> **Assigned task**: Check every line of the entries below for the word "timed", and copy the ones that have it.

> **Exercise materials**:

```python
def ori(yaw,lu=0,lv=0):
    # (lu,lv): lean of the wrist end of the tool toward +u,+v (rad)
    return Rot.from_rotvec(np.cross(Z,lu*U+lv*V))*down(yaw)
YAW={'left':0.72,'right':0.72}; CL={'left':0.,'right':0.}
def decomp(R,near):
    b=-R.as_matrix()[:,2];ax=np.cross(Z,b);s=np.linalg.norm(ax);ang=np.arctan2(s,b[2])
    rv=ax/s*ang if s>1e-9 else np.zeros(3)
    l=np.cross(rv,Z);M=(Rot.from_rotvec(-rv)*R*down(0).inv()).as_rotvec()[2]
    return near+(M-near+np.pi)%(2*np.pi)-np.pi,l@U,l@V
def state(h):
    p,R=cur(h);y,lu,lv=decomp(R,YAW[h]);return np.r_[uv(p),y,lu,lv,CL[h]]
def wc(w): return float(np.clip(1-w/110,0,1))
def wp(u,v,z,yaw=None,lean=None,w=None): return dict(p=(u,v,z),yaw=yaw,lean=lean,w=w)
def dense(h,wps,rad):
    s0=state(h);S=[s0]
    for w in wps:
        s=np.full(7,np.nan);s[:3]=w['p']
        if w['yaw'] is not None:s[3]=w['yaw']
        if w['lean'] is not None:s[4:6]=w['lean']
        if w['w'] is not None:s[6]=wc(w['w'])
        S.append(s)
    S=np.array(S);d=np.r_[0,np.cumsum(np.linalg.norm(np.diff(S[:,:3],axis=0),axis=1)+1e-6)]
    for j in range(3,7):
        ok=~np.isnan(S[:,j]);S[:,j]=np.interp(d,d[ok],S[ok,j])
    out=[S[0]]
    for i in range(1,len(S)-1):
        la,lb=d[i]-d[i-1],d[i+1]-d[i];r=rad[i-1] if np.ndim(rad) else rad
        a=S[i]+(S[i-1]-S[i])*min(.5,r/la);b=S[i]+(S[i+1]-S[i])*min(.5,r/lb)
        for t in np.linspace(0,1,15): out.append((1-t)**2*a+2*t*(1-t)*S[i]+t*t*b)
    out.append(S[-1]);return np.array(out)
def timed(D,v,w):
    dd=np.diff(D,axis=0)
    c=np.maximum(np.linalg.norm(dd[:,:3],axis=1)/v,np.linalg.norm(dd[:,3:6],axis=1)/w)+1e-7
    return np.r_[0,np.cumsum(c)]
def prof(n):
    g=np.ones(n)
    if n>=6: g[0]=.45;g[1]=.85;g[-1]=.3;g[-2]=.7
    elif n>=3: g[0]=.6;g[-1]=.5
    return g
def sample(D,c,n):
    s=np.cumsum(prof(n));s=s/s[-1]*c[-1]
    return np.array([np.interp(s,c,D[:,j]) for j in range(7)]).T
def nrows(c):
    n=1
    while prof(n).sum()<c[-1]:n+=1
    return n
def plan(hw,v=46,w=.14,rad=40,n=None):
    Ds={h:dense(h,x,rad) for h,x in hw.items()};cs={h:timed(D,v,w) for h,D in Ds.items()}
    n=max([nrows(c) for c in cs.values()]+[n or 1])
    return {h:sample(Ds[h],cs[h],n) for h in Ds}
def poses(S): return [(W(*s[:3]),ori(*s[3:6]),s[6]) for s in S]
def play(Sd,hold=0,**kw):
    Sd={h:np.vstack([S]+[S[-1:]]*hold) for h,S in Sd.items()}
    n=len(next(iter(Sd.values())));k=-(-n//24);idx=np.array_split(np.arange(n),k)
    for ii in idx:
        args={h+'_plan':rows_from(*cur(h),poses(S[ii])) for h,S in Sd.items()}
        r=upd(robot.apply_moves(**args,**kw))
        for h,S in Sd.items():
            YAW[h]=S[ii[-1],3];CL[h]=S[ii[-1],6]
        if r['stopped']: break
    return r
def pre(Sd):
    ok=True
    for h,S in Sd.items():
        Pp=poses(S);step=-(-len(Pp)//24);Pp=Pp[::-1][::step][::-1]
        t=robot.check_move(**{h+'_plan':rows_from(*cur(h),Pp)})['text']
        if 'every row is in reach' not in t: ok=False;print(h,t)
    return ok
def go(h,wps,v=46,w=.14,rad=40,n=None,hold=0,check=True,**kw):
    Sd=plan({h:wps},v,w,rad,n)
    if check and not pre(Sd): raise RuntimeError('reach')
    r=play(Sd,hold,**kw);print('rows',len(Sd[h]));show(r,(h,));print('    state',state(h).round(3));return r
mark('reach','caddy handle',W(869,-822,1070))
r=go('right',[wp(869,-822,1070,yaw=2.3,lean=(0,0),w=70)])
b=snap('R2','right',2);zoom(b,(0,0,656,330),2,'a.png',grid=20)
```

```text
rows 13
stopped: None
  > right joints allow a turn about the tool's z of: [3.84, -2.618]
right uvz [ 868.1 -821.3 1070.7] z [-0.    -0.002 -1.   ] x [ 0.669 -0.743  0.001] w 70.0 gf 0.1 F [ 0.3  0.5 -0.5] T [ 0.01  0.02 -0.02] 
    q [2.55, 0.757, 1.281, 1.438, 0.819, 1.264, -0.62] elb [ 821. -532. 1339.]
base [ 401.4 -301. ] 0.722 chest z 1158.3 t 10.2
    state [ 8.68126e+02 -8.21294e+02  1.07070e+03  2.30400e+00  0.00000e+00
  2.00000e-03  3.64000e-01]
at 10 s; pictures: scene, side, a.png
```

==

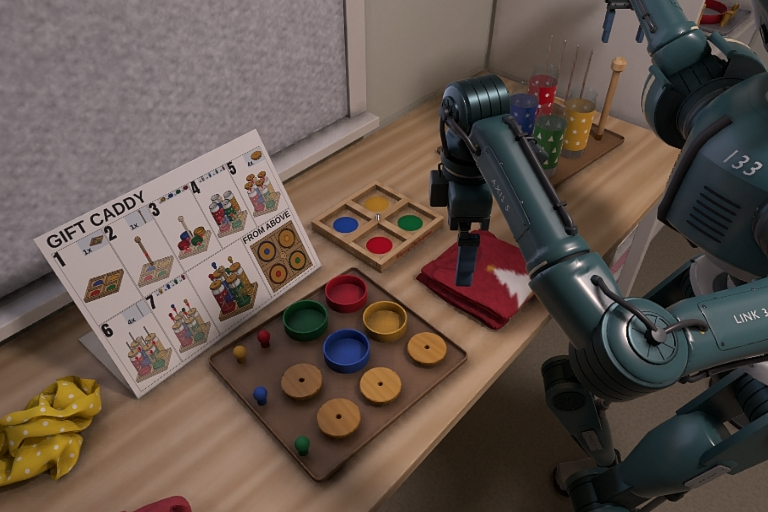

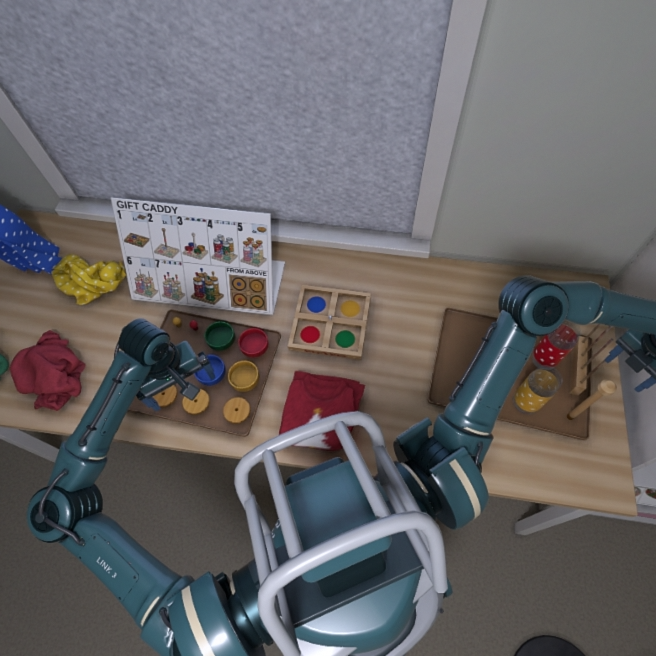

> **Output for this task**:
def timed(D,v,w):
    Ds={h:dense(h,x,rad) for h,x in hw.items()};cs={h:timed(D,v,w) for h,D in Ds.items()}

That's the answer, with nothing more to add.